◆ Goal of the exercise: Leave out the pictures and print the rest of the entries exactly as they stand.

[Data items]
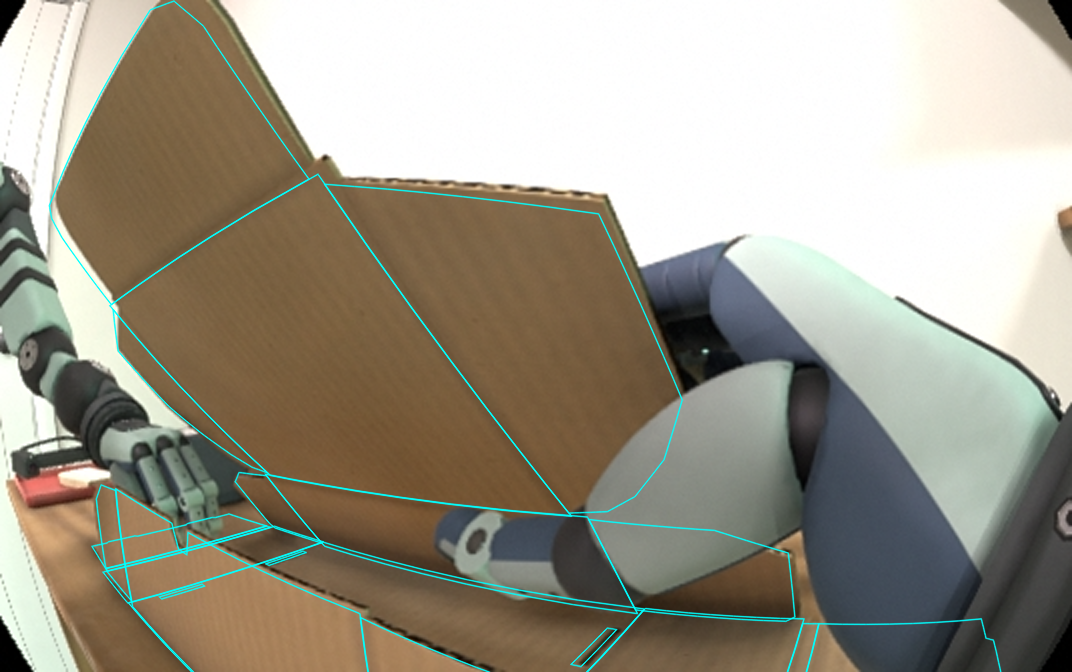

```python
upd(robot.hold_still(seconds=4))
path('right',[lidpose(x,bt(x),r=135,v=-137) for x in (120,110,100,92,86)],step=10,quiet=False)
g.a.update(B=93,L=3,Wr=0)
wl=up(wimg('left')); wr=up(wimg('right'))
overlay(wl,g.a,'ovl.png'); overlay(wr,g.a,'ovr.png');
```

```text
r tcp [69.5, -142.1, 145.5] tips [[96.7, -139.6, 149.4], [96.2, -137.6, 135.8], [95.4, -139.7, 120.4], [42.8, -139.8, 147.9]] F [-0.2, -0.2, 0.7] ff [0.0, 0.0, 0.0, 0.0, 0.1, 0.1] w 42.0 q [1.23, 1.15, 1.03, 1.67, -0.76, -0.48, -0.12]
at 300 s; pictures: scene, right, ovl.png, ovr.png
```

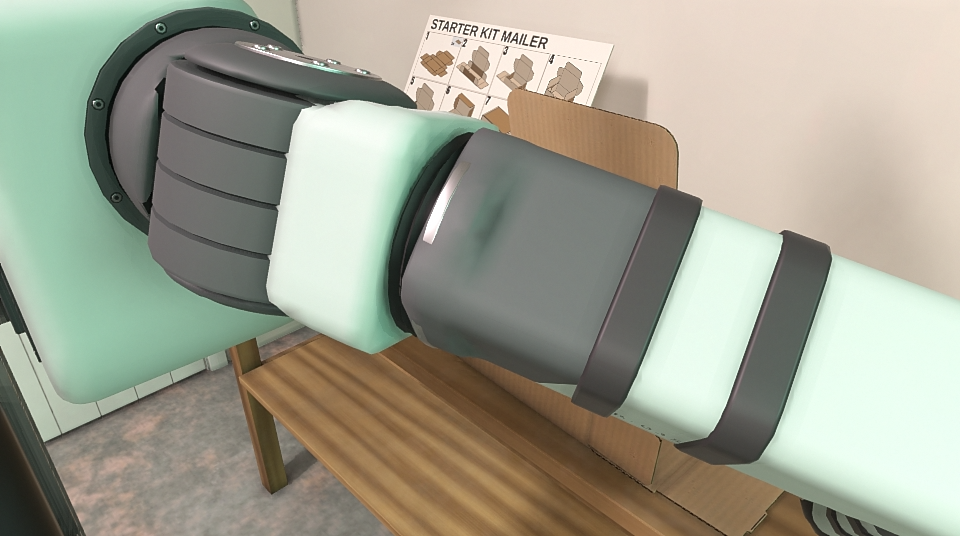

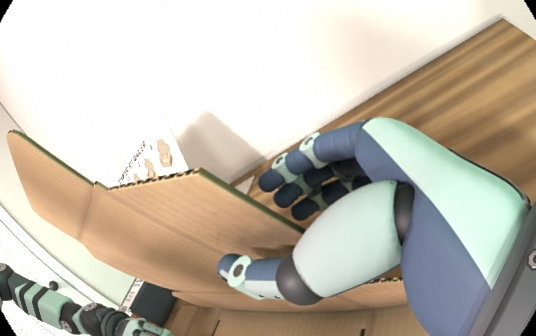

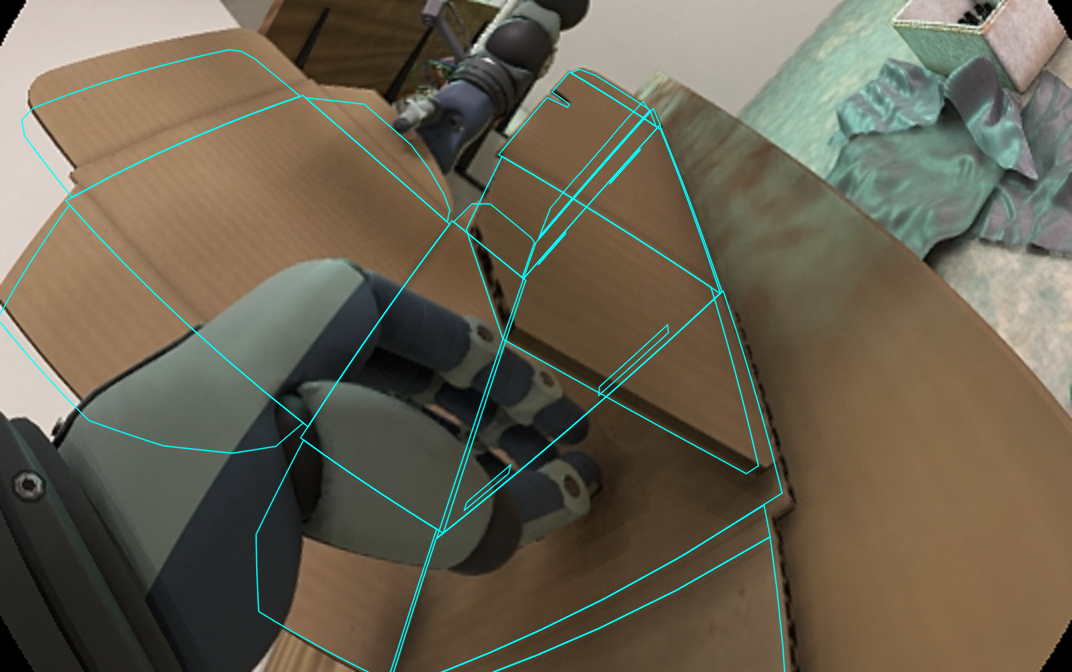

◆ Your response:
```python
upd(robot.hold_still(seconds=4))
path('right',[lidpose(x,bt(x),r=135,v=-137) for x in (120,110,100,92,86)],step=10,quiet=False)
g.a.update(B=93,L=3,Wr=0)
wl=up(wimg('left')); wr=up(wimg('right'))
overlay(wl,g.a,'ovl.png'); overlay(wr,g.a,'ovr.png');
```

```text
r tcp [69.5, -142.1, 145.5] tips [[96.7, -139.6, 149.4], [96.2, -137.6, 135.8], [95.4, -139.7, 120.4], [42.8, -139.8, 147.9]] F [-0.2, -0.2, 0.7] ff [0.0, 0.0, 0.0, 0.0, 0.1, 0.1] w 42.0 q [1.23, 1.15, 1.03, 1.67, -0.76, -0.48, -0.12]
at 300 s; pictures: scene, right, ovl.png, ovr.png
```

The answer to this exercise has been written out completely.